Потому-то не оробел Грязной перед бунташной толпой, не мог он робеть перед людьми, которых презирал не только по внешней своей повадке, но и силой подлинного внутреннего чувства. Самовольный гомон народной громады вызывал в нём озлобленный подъём, то состояние духа, в котором человек забывает опасность. Ещё не зная, как поступить, он не испытывал колебаний в намерении привести страдничий сброд в повиновение.
Смело рявкнул на охальников князь Василий, перемежая речь увещеваниями и угрозами, вступился за честь государевой грамоты. Грязной молчал. Вполне одобряя горячность воеводы, он отмалчивался до поры, понимая, что громаду не перекричишь. Гам поднялся такой, что ничего не разобрать, ни воеводу князя Василия не слышали, ни друг друга в толпе. Так продолжалось с четверть часа или с час — о времени никто не думал.
Наконец Грязной подозвал человека с нижнего рундука лестницы. Из большой, неведомо чем наполненной сумки, что подал ему услужливый человек, покопавшись, достал бумагу и, равнодушный ко всеобщему безобразию, принялся что-то в бумаге себе вычитывать.

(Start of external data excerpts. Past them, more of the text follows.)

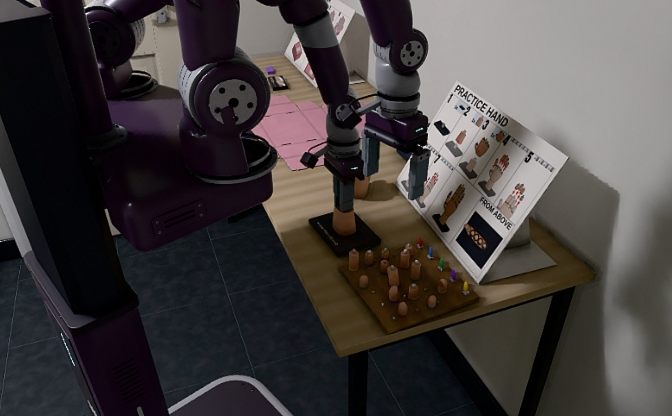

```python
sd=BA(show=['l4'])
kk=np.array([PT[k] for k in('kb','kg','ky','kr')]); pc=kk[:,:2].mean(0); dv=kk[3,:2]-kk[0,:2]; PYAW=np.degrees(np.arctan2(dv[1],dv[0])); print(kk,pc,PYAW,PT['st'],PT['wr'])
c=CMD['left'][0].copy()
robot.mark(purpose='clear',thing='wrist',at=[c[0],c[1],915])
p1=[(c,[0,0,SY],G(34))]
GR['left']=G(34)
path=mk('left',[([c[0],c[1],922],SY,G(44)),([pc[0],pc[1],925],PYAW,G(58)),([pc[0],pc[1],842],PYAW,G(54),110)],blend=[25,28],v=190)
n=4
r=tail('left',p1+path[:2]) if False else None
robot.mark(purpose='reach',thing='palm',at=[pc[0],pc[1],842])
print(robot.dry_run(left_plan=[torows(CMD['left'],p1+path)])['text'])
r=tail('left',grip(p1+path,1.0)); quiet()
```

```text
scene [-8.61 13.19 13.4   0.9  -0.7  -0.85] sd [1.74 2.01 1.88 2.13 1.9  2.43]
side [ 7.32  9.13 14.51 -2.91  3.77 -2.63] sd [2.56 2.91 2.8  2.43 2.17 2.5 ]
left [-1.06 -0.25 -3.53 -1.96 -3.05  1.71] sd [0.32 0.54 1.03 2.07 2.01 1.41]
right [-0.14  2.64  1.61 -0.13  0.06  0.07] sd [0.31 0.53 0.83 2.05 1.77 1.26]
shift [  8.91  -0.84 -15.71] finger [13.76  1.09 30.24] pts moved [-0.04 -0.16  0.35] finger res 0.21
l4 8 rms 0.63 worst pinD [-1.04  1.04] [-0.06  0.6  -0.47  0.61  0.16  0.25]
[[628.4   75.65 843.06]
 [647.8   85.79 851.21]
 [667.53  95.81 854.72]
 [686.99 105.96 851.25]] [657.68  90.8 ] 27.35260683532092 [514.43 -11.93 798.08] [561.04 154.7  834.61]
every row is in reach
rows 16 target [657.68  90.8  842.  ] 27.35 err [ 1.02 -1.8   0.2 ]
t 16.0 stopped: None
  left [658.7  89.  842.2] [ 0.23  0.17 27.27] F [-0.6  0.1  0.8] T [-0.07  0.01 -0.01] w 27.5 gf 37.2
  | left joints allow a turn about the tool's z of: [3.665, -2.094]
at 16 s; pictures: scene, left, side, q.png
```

Мало-помалу народ начал стихать.
Сыщик опять кивнул человеку, тот поднялся на ступеньку, чтобы достать перо и чернильницу. Тишина установилась почти тревожная. Грязной не замечал тишины, как прежде не замечал шума. Разобравшись в бумаге, он поднял голову, будто бы вспомнив о толпе.
— Константин Бунаков! — возгласил он, окончательно водворяя молчание.
Неловко подвинувшись, Константин Бунаков оглянулся с растерянной, глупой улыбкой на круглом лице — он не больше других догадывался, что значит этот призыв. Громогласно возглашая имя, сыщик смотрел в пространство, словно не чаял обнаружить Бунакова обок с собой, где тот в действительности находился.
— Ты, Константин, признаешь ли великого государя царя и великого князя Михаила Фёдоровича всея Русии грамоту подлинно истинной? Что содержит она в себе его, государеву, волю?
Сыщик изъяснялся столь витиевато-торжественно, что Константин имел некоторые основания притвориться, будто не понимает. Он пожал плечами, склонил голову, поднял на уровень груди растопыренные ладони и оглянулся, как бы призывая соседей на помощь. Лицо его заливала краска. Грязной снизошёл наконец обернуться к воеводе и уставился на него:
— Истинная грамота или ложная? Да или нет?
— Так что же, — промямлил Бунаков, запинаясь, — что говорить-то? Ведь как же — да. Что тут скажешь — истинная. Грамота. От великого государя царя грамота. — И он опять оглянулся на соседей, призывая их в свидетели самоочевидности сказанного. Лицо его пылало.
Переживания изрядно запутавшегося воеводы меньше всего занимали сыщика, он кивнул и снова обратился к бумаге.